Wat kun je zelf doen?

Je cholesterolwaarden worden deels beïnvloed door je genen en je hormonen. Maar ook leefstijl speelt een grote rol. Hieronder zie je wat je zelf kunt doen, onderverdeeld in voeding en leefstijl:

Voeding

  • Kies voor onbewerkte producten, rijk aan vezels en gezonde vetten (zoals noten, olijfolie, vette vis).
  • Beperk verzadigde vetten, zoals die in volvette zuivel, kaas, boter, vet vlees en koekjes zitten, en vervang ze zoveel mogelijk door onverzadigde vetten. Denk aan producten als plantaardige oliën (zoals olijfolie of zonnebloemolie), noten, avocado en vette vis zoals zalm of makreel.
  • Eet voldoende groente, fruit, volkorenproducten en peulvruchten.
  • Beperk transvetten, suiker en sterk bewerkte producten.

Volgens het Voedingscentrum kun je met deze voedingskeuzes je LDL-cholesterol verlagen en je vetstofwisseling positief beïnvloeden.

Leefstijl

  • Beweging: elke dag een half uur matige inspanning helpt je vetstofwisseling en verhoogt je HDL-cholesterol.
  • Afvallen bij overgewicht: het verliezen van buikvet verlaagt je LDL-cholesterol en triglyceriden.
  • Roken: stoppen met roken is gunstig voor je HDL-cholesterol en vermindert de schade aan je bloedvaten.
  • Slaap en stress: chronische stress en slaapgebrek kunnen je hormoonhuishouding verstoren, wat indirect invloed heeft op je vetstofwisseling. Door voldoende te slapen en ontspanning in je dag in te bouwen, geef je je lichaam de kans om in balans te blijven en je cholesterolwaarden gunstig te beïnvloeden.

Nawoord

Hopelijk heeft dit artikel je niet alleen informatie gegeven, maar ook inzicht. Want hoe meer je begrijpt van wat er ín je lichaam gebeurt, hoe sterker je staat in de keuzes die je maakt. Het menselijk lichaam is complex en ingenieus tegelijk. Verhoogd cholesterol, trage schildklier, antistoffen – het zijn geen losse puzzelstukjes, maar delen van één groter verhaal.

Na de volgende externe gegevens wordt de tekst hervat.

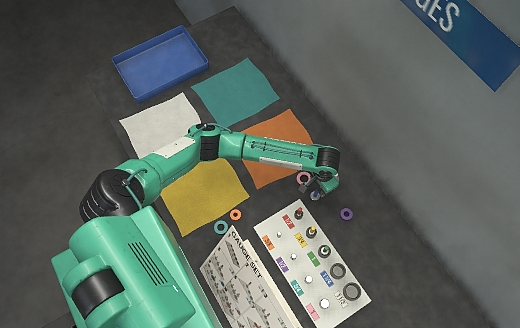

Soms is het nodig om medicatie te gebruiken. Dat geldt voor schildklierproblemen, en ook voor hoog cholesterol. Maar zelfs dan blijft het belangrijk om te weten wát die waarden betekenen en hóe ze samenhangen. Want ook met medicatie heb je zelf invloed. Op hoe je leeft. Wat je eet. Hoe je omgaat met stress, slaap, beweging – en met je eigen signalen.

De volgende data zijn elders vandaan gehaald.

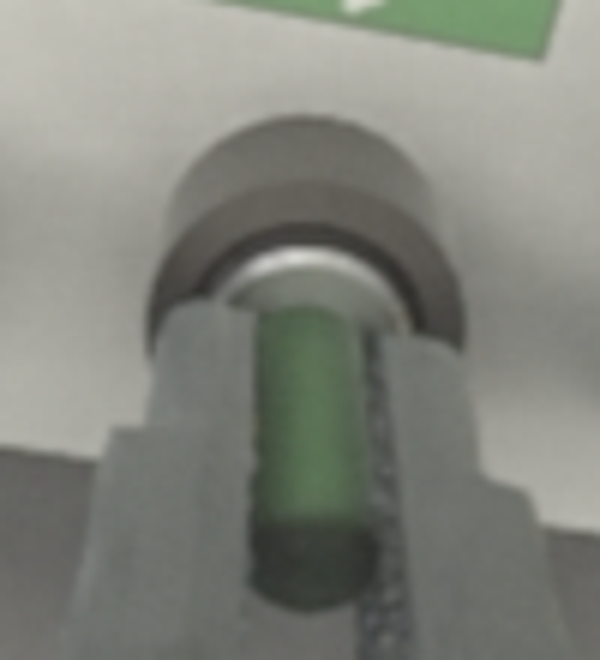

Met voeding en leefstijl kun je in veel gevallen zélf invloed uitoefenen op je cholesterolwaarden. Soms worden deze daardoor zelfs weer normaal, en is medicatie niet meer nodig – of kan deze in overleg met je arts worden afgebouwd. Hopelijk geeft dit artikel je nieuwe aanknopingspunten – voor jezelf, of voor het gesprek met je arts.